100 thoughts on “Why North Dakota Wasn’t Technically a State Until 2012”

  1. Want to test if where you are is real? Suggest an HAI topic and then, if we use it, we'll ship a free t-shirt to you and, if you get it, you'll know where you are is real: https://docs.google.com/forms/d/e/1FAIpQLSfUdlvw6YgU44J8AnM2U_ZvRMyvh_CUM51LYSqF5nYJB9d1-w/viewform?usp=sf_link

  2. Hai aka how to make a 5 min video from a picture of the constitution, a map of the us, some text but mainly stock footage. So much stock footage! What about going back to your roots an making more original content again?
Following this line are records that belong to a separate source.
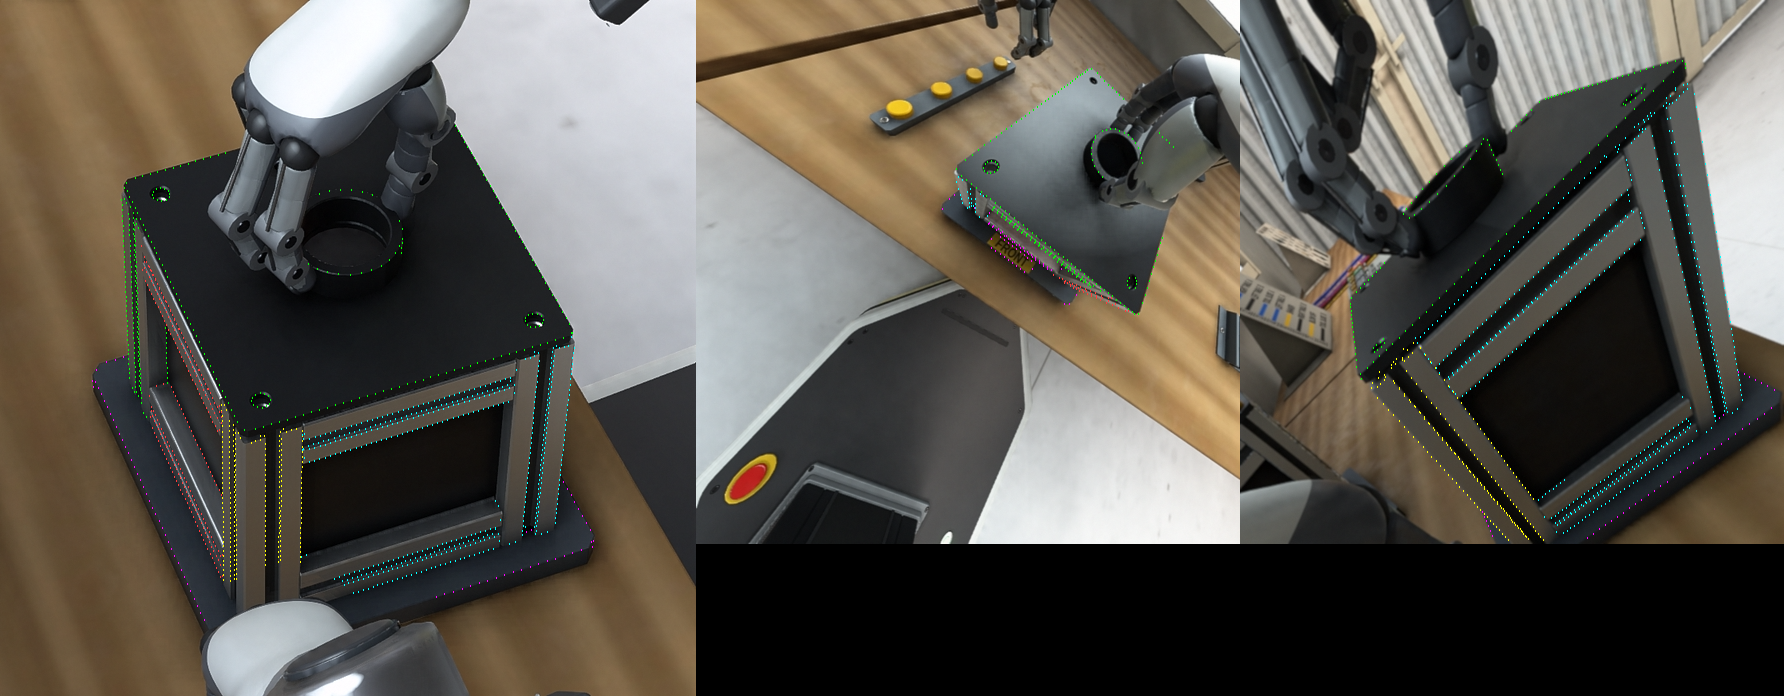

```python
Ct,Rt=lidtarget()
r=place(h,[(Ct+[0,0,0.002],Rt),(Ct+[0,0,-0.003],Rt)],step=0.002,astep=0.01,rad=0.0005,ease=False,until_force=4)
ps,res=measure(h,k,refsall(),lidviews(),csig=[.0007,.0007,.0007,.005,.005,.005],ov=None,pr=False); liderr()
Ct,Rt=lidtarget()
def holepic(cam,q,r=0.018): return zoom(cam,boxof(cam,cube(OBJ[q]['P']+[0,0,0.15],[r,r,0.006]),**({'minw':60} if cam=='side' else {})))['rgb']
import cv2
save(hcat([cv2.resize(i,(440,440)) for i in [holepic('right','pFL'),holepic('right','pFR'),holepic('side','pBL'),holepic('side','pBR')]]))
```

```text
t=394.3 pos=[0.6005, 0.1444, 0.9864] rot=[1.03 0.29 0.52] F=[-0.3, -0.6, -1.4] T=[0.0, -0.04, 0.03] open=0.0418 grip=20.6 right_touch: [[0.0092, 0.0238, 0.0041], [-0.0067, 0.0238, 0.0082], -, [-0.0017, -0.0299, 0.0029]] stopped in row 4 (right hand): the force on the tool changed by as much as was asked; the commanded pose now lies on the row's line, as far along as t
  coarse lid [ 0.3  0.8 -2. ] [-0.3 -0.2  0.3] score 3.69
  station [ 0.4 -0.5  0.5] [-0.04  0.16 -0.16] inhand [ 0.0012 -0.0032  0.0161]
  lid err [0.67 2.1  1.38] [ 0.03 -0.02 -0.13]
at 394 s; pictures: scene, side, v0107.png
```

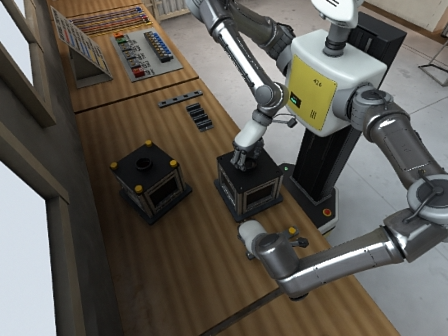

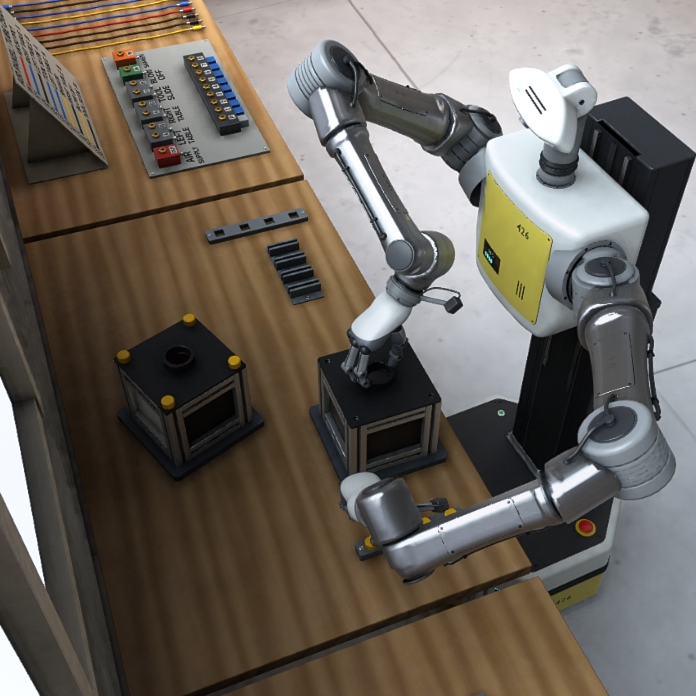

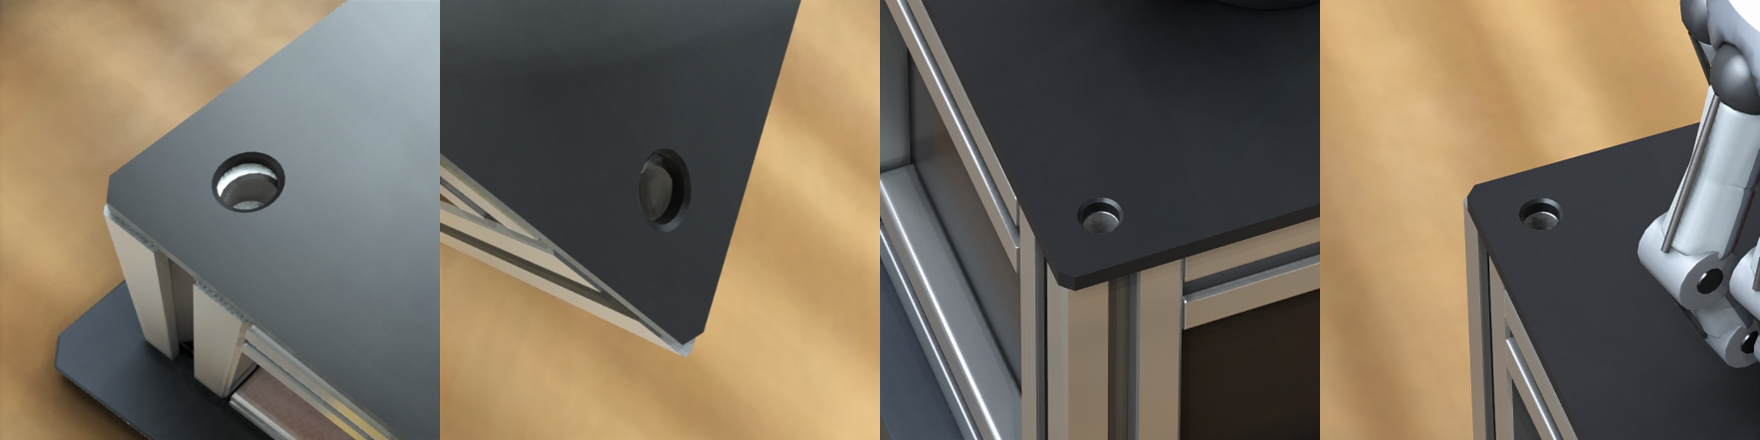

  3. Your overuse of those idiotic stock photos ruined what could have an interesting video. Had to stop half way thru your moronic ramblings.

  4. Haha lots of political jokes in this video I'm liking this and…..

    "What I call repugnant someone else might call Taco Bell"

    THATS IT WE ARE NOW AT DEFCON 5 LAUNCH ALL NUKES THIS IS WAR!!!!!!!!!!!!!!!!!!!

  5. 2:15 So, I hear that Texas has an exemption allowing them to split into up to 5 smaller states at any time if they so choose without requiring approval from Congress?

  6. Just checked wikipedia, the star you remove at 1:42 is not North Dakota's as it is the 39th state or if your video is correct, the 50th one.

  7. This is a great video keep it up bro! I hope you had fun writing the script for the video so keep up the good work! You're the best at funny stuff.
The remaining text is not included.